Supporters fought to have Russell removed from solitary confinement in Marion and released into general population. They were finally successful in December of 1989, when Maroon was released to the general prison population at the federal penitentiary in Leavenworth, Kansas.

Russell Returns to Solitary Confinement

Unfortunately, Russell was placed back into long-term solitary confinement in 1991, at SCI Greene in Waynesburg, Pennsylvania. He would remain in solitary confinement for over 22 years, where despite being held in 23 hours-a-day lockdown, his commitment to New Afrikan liberation never wavered.

Russell seeks relief from Administrative Custody

Dan Kovalik, human rights and union labor lawyer in Pittsburgh, filed for relief on May 23, 2000. The case Shoatz vs. Horne sought to relieve Russell from continued placement on AC status – administrative custody, a.k.a. solitary confinement. Unfortunately, Russell’s legal fight to relieve himself from confinement in administrative custody was unsuccessful. Read the full decision here.

Russell Returns to General Population

The struggle for Russell’s freedom was reignited in 2013 when his legal team brought suit on the grounds that he had been subjected to cruel and unusual punishment in violation of the Eighth Amendment to the U.S. Constitution, and that prison officials had deprived him of his procedural and substantive due process rights for keeping him in solitary confinement without meaningful review and on insufficient grounds.

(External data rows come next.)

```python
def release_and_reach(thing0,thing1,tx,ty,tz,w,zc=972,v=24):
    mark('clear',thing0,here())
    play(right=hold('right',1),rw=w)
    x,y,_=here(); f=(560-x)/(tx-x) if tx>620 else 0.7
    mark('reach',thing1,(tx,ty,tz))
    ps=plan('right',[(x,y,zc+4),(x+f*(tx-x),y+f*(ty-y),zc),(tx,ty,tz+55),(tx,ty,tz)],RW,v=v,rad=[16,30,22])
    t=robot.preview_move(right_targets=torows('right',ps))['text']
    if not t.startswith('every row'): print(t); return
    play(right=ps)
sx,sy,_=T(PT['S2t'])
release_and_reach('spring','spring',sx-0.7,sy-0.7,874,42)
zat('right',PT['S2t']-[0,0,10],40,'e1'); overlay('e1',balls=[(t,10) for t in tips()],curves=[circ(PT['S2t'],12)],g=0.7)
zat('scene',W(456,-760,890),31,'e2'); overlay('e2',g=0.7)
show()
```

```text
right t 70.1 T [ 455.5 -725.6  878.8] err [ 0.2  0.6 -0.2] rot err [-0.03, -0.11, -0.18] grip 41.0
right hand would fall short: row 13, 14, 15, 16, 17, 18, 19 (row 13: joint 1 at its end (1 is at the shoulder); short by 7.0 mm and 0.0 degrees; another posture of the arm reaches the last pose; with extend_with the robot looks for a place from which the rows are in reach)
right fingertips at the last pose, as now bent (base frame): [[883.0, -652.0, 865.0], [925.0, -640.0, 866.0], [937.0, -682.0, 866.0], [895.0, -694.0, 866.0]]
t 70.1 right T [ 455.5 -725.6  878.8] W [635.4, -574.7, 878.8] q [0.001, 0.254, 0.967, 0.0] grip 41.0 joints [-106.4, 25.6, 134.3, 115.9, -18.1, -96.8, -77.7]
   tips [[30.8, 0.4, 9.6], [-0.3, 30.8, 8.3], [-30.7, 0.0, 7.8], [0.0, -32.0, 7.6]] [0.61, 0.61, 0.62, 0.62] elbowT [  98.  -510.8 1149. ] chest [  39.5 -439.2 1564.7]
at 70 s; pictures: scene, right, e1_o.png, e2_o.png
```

The campaign to release Russell from solitary confinement also continued to gather international attention, including the support of five Nobel Peace Prize Laureates, Archbishop Desmond Tutu of South Africa among them. Several U.S. civil and human rights organizations endorsed his release from isolation, as well as growing number of clergy. In March of 2013, United Nations Special Rapporteur on Torture and Other Cruel, Inhuman, and Degrading Treatment and Punishment, Juan Mendez, called on the U.S. government “to cease the prolonged isolation of Mr. Shoatz.”

Finally, in February of 2014, Russell was released into the general prison population at SCI Graterford in Pennsylvania.

 

6 thoughts on “About

  1. I was just on the Zoom and want to suggest a Zoom press conference with people like Rev. Barber, Colin Kapernick, Dan Kovalik, etc. around getting a compassionate release for Maroon and other prisoners.

  2. The current caste system not only in the United States, but world wide. Free al political prisoners! Free all my sisters and brothers incarcerated for so long now, many of them for petty crimes while WallStreet ransacks our social security funds.

    Compañero, Brother, Russel Maroon Shoatz, you are truly an inspiration to us all and gives us the strength to continue to struggle out here in the Belly of the Beast.